- Born: 9th century? Eastern Polynesia
- Spouse: Waiariki-o-āio;
- Children: Te Rakihouia; Te Uhi-tataraiakoa;

= Rākaihautū =

Captain of the Uruaokapuarangi canoe

Rākaihautū was the captain of the Uruaokapuarangi canoe (waka) and a Polynesian ancestor of various iwi, most famously of Waitaha and other southern groups, though he is also known in the traditions of Taitokerau and in those of Rarotonga.

In Māori traditions, once Rākaihautū landed the Uruaokapuarangi at the top of the South Island, he moved southward and dug up many of the island's major lakes using a magical kō (digging stick), filling them with food for his many descendants.

== Origin ==
Rākaihautū originally sailed with his wife Waiariki-o-āio, their son Te Rakihouia, (Note: Spelled Rokohuia by Sir Tipene O'Regan in Waitangai: Maori & Pakeha Perspectives of the Treaty of Waitangi.) and their people from Te-patunui-o-āio (Note: Another name for Hawaiki, sometimes recorded as Patunui-o-waio.) aboard the Uruaokapuarangi canoe over 34 generations ago. The crew included some of Rākaihautū's kin who were of the tribes Te Kāhui Tipua, Te Kāhui Roko, and Te Kāhui Waitaha. Rākaihautū's daughter Te Uhi-tataraiakoa stayed behind in Te-patunui-o-āio.

On the journey to the South Island, the heavens and the ocean blocked the canoe's path until Rākaihautū chanted a karakia and cut a passage with his adze. He eventually landed the Uruaokapuarangi at Nelson, on the top of the South Island.

== Exploration ==
From Nelson, Rākaihautū and his wife separated from Te Rakihouia and began to explore the Southern Alps. Te Rakihouia and Te Kāhui Waitaha took the canoe and continued down the east coast, eventually landing it near the Clutha River.

In the tradition of Ngā Puna Wai Karikari o Rākaihautū, Rākaihautū dug out the large lakes from Lake Rotoiti, Lake Rotoroa, and Rangitahi in the north to Lake Te Anau and Lake Manapouri in the south. For this purpose, he used a digging stick named Tūwhakarōria. Upon reaching Foveaux Strait, he then travelled back up along the east coast, reunited with Te Rakihouia, and settled in Banks Peninsula, where he thrust his stick into a hill called Pūhai above Akaroa Harbour, renaming it (the stick) to Tuhiraki.

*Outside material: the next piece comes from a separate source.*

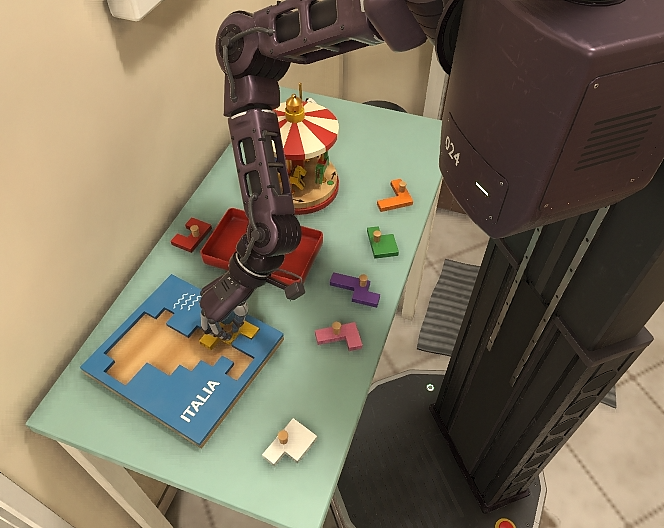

 The stick became the rocky peak that is known to Pākehā as Mount Bossu.

Specific lakes that Rākaihautū is credited with digging include Lake Tekapo, Lake Pukaki, Lake Ōhau, Lake Hāwea, Lake Wānaka, Lake Wakatipu, Whakatipu Waitī, Te Aitarakihi near Washdyke, Lake Ellesmere / Te Waihora, and Lake Forsyth.

== Legacy ==
Namesakes of Rākaihautū include Te Pataka o Rākaihautū (The Storehouse of Rākaihautū) and Te Kete Ika o Rākaihautū (The Fish Basket of Rākaihautū).

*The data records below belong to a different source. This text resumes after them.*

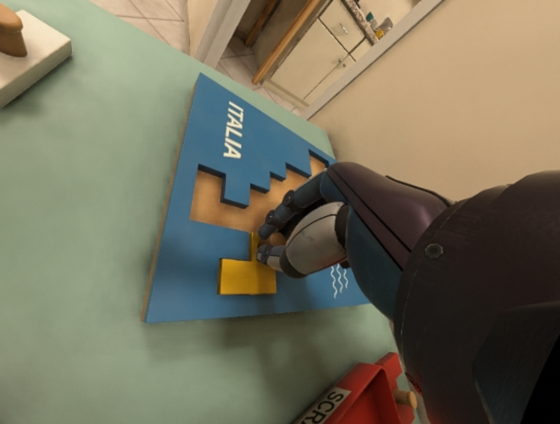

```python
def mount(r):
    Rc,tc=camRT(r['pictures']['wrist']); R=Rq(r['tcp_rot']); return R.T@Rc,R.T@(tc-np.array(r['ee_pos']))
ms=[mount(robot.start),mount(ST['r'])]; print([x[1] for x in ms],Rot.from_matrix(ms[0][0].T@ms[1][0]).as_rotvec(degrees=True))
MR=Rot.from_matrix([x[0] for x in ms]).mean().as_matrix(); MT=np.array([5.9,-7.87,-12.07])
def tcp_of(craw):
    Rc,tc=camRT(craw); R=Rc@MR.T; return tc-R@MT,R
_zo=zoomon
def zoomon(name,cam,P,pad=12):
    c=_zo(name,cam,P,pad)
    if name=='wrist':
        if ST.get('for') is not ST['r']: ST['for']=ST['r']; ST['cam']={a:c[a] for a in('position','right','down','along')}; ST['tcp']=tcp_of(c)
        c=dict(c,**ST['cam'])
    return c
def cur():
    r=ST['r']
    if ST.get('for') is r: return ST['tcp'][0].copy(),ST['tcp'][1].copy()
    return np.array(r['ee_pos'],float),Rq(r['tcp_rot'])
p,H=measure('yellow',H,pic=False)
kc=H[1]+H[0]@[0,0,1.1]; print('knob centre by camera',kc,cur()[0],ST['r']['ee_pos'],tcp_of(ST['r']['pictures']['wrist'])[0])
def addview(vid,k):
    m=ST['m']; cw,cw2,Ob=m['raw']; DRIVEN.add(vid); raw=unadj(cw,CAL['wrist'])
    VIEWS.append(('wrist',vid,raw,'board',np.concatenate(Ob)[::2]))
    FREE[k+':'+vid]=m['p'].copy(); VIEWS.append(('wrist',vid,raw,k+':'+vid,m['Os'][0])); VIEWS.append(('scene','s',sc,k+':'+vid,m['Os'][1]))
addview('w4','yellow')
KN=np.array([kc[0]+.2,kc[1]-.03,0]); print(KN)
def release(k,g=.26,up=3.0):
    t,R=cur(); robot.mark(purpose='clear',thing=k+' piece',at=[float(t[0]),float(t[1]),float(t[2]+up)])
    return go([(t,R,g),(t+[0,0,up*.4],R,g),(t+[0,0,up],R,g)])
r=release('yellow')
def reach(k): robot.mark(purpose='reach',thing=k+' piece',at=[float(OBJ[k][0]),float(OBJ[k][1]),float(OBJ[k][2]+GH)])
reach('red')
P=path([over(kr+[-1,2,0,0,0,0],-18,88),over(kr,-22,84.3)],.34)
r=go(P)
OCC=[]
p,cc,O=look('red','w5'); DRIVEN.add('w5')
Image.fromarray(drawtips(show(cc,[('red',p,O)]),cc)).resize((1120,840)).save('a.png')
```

He is most famously known as an ancestor of Waitaha, (Note: Waitaha's namesake(s) lived around 12 generations after Te Uhi-tataraiakoa.) though the founders of Kāti Māmoe (Note: Kāti Māmoe's namesake lived around eight generations after Waitaha, and originated in the Hastings District in the North Island.) and the lesser known Te Kāhea, (Note: Te Kāhea's namesake lived around 9 generations after Te Uhi-tataraiakoa.) (Note: Ngāi Tahu's ancestress Tūhaitara married a Hastings local of Kāhea descent. Tūhaitara herself had some Ngāti Māmoe ancestry.) iwi are both said to be descendants of Te Uhi-tataraiakoa's great grandson Toi. Ngāpuhi and Ngāti Rāhiri Tumutumu are also said to be descended from Toi through the ancestor Rāhiri. (Note: Rāhiri lived around 20 generations after Te Uhi-tataraiakoa.) The ancient Hāwea tribe is sometimes said to descend from Toi, (Note: When Ngāti Māmoe crossed to the South Island, all ancient tribes (Te Kāhui Tipua, Te Kāhui Roko, Te Rapuwai, Ngāti Hawea, and Ngāti Wairangi) that had been present there were collectively called Waitaha, including the original group with that name. This also happened with Kāti Māmoe when Ngāi Tahu migrated after them; of which the previous groups are now often considered sub-groupings.) or they could have arrived on their own canoe—the Kapakitua under Taiehu's captaincy—earlier than the Uruaokapuarangi. Kapakitua might have otherwise been the name of Rākaihautū's adze onboard the Uruaokapuarangi when it arrived to the South Island.